12 Kasım 2015 Perşembe

FIRA GİBİ ANILAR



FIRA GİBİ ANILAR


Almanya’dan gelen kardeşim “Abla yıllar oldu doğduğum kenti, Erzurum’u göremedim, bu sene birlikte gidip görelim, uçak paraların benden” dedi. 

Ankara’dan uçağa bindik yanımızda Erzurumlu yaşlı bir nine vardı, uçak sisten bir türlü Erzurum hava alanına inemiyordu, dolaşıp durdu.
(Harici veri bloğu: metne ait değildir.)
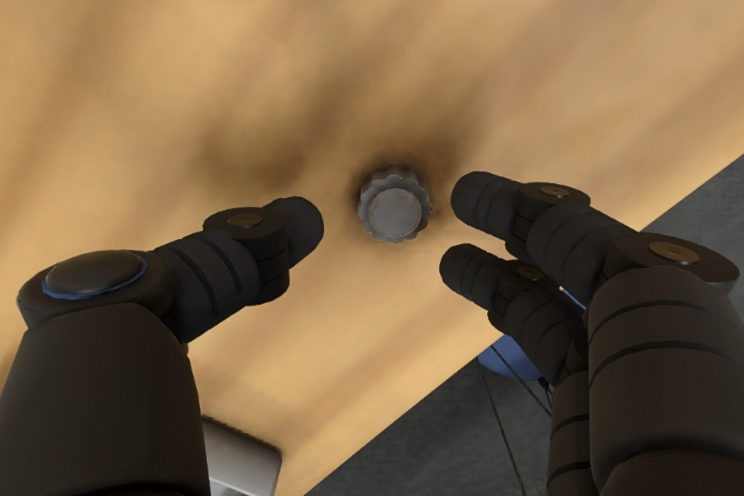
Nine bir ara bana döndü ve “ana gurban ecep teyyere edresi mi gaybetti?” Biz güldük. “Viş niye gülirsiz edresi büleydi şimdiye geder çohtan inerdi” dedi.

Erzurum’a gittikten sonra çok değişik kişi ve olaylarla karşılaştık. İşte onlardan birisi: 

Bir gün Erzurumda çarşıda yürüyoruz, önümüzdeki bir bayan önünde giden bir hamala seslendi ve: “Hamal emi, hamal emi ecep saatin kaç?” Hamal sırtındaki yükten bunalmış kızdı ve “Saat Kırk” deyince kadın kızdı :”Viş toprah başan Geçe heç saat kırk olur mu? Adam kadına “Ey Allah’ın avanaği heç hamalda saat olur mu” dedi.
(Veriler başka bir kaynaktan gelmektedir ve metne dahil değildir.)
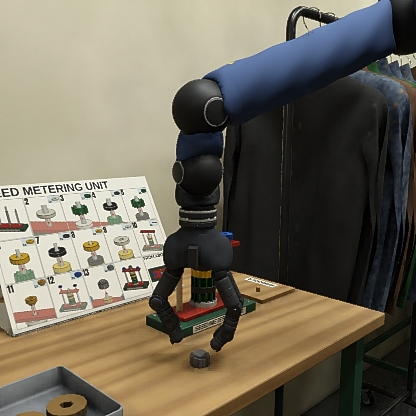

Yine bir gün Erzurum’da dolmuşa bindik, yanımızda oturan hanımın yanında 10 yaşlarında bir çocuk vardı. Hanım tek kişilik dolmuş parası verince, şoför “Hanım çocuğa da bilet parası vereceksin” deyince kadın sinirlendi ve “Buncağız uşağa heç bilet alınır mi?” “Şoför öyle ise kucağına al” dedi. Kadın sinirlendi ve “Deli mi ne eşek geder çocuk heç gucağa sığar mi?” Diye cevapladı.